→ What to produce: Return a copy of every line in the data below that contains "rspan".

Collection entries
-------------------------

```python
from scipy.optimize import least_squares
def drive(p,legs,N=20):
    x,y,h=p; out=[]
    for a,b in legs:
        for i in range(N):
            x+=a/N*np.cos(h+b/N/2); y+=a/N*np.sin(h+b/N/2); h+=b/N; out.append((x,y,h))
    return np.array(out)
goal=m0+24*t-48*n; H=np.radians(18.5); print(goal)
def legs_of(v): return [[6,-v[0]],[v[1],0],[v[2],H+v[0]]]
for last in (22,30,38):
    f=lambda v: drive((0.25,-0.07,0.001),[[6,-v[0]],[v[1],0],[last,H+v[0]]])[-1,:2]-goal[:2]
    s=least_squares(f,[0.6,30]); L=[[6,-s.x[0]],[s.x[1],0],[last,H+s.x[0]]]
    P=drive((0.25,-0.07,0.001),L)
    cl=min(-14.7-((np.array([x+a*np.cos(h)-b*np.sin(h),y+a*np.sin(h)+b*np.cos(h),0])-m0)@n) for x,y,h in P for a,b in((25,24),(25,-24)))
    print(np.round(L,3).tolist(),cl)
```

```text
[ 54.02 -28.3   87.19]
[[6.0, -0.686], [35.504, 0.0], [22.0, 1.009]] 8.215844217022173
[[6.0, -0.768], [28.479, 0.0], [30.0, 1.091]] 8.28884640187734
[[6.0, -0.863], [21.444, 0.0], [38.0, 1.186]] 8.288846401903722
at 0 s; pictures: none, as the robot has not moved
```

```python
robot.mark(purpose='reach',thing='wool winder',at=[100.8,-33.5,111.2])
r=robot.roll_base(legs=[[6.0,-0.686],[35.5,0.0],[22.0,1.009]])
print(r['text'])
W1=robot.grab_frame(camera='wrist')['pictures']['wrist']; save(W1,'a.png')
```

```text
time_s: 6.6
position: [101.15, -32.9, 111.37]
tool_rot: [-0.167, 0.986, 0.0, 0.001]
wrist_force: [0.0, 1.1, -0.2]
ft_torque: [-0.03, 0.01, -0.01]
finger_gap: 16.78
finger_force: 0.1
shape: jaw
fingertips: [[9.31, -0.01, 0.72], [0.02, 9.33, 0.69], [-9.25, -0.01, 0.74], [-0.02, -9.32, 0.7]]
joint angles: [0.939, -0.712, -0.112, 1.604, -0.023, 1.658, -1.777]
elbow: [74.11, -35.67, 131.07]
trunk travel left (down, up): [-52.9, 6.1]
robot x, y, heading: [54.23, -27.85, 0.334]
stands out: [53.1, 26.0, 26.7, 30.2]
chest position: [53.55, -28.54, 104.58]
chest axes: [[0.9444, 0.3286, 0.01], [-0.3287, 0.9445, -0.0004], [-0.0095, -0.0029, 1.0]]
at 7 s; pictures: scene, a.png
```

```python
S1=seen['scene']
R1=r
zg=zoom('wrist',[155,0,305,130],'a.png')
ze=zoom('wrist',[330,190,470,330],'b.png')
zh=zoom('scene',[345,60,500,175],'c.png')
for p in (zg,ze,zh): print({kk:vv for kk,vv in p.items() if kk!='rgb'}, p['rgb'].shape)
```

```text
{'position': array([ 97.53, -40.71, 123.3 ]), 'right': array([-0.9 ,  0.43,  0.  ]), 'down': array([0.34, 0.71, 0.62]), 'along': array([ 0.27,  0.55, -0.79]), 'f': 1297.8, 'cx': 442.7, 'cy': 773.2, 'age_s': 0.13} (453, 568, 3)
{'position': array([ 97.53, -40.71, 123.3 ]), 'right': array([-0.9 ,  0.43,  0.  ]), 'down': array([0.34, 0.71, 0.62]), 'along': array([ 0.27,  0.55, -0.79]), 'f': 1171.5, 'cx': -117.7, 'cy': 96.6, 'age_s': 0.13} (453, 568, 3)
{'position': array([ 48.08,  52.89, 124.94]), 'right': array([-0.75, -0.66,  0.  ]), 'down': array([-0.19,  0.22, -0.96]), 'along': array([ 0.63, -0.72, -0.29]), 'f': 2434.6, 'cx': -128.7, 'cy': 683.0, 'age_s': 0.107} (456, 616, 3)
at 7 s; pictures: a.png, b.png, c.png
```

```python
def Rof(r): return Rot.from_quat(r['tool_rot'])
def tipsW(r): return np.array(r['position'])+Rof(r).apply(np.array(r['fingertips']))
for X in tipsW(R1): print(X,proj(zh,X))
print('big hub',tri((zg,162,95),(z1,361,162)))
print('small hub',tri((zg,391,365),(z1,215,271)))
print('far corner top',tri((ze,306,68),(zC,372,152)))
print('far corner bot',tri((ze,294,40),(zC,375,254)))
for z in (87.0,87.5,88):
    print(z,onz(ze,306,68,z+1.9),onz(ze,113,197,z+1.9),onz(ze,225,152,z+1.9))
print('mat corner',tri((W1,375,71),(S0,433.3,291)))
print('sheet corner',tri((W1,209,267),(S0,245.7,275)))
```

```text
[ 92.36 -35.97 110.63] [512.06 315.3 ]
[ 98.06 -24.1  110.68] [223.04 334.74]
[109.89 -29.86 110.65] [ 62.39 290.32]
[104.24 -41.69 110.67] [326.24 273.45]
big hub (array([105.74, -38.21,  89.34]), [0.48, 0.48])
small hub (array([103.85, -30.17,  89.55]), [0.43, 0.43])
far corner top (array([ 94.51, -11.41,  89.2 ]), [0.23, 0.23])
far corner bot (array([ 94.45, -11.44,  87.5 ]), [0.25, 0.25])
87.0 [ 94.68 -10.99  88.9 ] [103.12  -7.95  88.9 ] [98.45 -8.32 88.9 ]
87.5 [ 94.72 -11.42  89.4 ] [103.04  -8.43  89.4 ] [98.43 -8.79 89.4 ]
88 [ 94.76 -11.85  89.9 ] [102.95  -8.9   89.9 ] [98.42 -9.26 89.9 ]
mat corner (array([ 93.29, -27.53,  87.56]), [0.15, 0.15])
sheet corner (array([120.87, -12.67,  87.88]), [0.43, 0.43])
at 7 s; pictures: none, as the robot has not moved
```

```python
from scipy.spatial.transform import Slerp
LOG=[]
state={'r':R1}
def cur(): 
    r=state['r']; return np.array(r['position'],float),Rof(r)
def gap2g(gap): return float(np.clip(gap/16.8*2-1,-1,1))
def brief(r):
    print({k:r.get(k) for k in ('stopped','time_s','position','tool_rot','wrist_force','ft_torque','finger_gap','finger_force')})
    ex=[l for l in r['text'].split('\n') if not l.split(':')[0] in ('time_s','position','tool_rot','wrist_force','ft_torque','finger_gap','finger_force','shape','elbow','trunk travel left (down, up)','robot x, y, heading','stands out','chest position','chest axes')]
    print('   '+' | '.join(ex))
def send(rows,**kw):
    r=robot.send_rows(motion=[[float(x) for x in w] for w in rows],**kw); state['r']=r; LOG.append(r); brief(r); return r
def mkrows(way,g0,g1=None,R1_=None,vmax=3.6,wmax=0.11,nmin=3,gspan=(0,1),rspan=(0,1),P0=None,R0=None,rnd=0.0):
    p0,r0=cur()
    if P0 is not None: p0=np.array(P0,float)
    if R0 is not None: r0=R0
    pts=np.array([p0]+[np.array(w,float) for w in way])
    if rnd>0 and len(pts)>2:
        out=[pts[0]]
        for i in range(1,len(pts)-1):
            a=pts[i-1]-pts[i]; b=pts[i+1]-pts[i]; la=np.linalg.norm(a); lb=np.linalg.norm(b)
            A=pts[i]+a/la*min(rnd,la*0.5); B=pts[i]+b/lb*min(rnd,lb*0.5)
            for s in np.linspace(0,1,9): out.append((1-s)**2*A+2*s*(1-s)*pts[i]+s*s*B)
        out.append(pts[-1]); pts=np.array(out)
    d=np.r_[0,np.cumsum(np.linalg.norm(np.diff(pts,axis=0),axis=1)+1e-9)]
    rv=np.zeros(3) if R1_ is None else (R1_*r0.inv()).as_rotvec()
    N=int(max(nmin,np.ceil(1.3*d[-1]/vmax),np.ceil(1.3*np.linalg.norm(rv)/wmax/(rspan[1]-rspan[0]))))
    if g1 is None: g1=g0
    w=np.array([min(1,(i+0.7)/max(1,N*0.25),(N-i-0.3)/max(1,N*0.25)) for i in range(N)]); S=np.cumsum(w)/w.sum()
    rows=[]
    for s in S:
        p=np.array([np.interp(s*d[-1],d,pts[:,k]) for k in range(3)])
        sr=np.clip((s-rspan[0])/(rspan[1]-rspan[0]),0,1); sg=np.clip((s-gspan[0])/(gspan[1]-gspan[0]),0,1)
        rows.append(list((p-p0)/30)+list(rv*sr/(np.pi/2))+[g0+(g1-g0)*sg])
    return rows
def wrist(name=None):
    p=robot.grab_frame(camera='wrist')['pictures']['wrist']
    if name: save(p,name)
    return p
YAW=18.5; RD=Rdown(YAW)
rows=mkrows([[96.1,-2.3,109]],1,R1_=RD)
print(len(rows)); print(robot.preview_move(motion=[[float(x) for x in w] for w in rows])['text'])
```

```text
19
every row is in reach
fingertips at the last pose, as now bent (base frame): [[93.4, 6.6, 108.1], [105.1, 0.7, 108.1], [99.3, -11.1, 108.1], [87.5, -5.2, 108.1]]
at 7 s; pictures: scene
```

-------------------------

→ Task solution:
def mkrows(way,g0,g1=None,R1_=None,vmax=3.6,wmax=0.11,nmin=3,gspan=(0,1),rspan=(0,1),P0=None,R0=None,rnd=0.0):
    N=int(max(nmin,np.ceil(1.3*d[-1]/vmax),np.ceil(1.3*np.linalg.norm(rv)/wmax/(rspan[1]-rspan[0]))))
        sr=np.clip((s-rspan[0])/(rspan[1]-rspan[0]),0,1); sg=np.clip((s-gspan[0])/(gspan[1]-gspan[0]),0,1)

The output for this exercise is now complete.